One of the reasons I started writing is to write down what I feel since I have a problem with showing my feelings. It's so much easier to control imaginary people in an imaginary world. In my stories (in my head). everything revolves around the main characters and conditions are always perfect- their parents aren't home, problems are easily solvable, their friends rarely have flaws, just like themselves. The action is given (I imagine the whole story) before I write. That way I'm in control of everything and everyone. 

The problem with this is that I'm always in my head and everything there is pretty much perfect. As a consequence of always being in my head, I overthink. When there's an event coming I unwillingly think about it and imagine what could happen. Usually, an event in my head is perfect, or a complete disaster, which is rarely realistic. 
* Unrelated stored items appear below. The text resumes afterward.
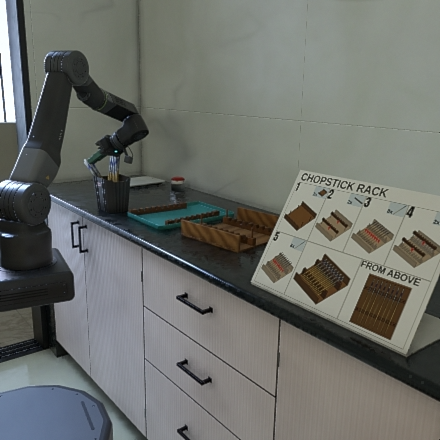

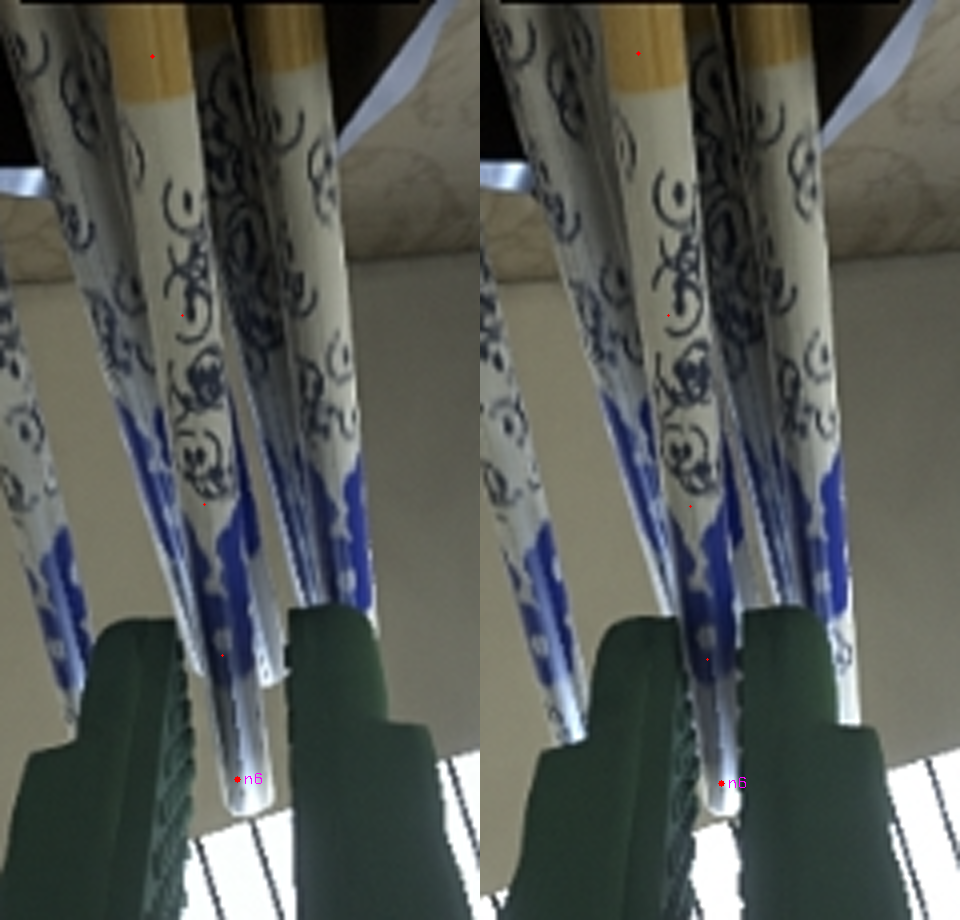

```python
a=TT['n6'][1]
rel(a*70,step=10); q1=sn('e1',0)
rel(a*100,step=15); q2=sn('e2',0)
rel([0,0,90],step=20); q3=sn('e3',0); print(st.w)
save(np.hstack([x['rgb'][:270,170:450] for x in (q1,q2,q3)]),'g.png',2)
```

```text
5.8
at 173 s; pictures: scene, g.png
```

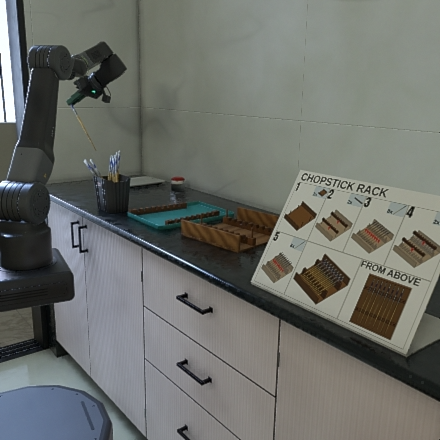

Taking all of that, it's not a surprise that I'm not good in relationships. I never know how to talk about my feelings, which is why I write- papers (books) don't judge while people do. I always thought my stories are so unreal and there's no way of anything even similar happening to me. But the thing that all of my stories have in common is caring about someone and there is someone that cares about me (I think).

And obviously, I care about that someone too, but the problem is that I don't know how to express that, which is a perfect way to repel that person. 

So... the point of this I guess is that I have a problem(s). I don't like expressing my feelings, I just ignore them and I got used to it. So even if someone hurts me, I choose to ignore that because that's the easiest way. But when I hurt someone I feel really bad and I can't help but hate myself.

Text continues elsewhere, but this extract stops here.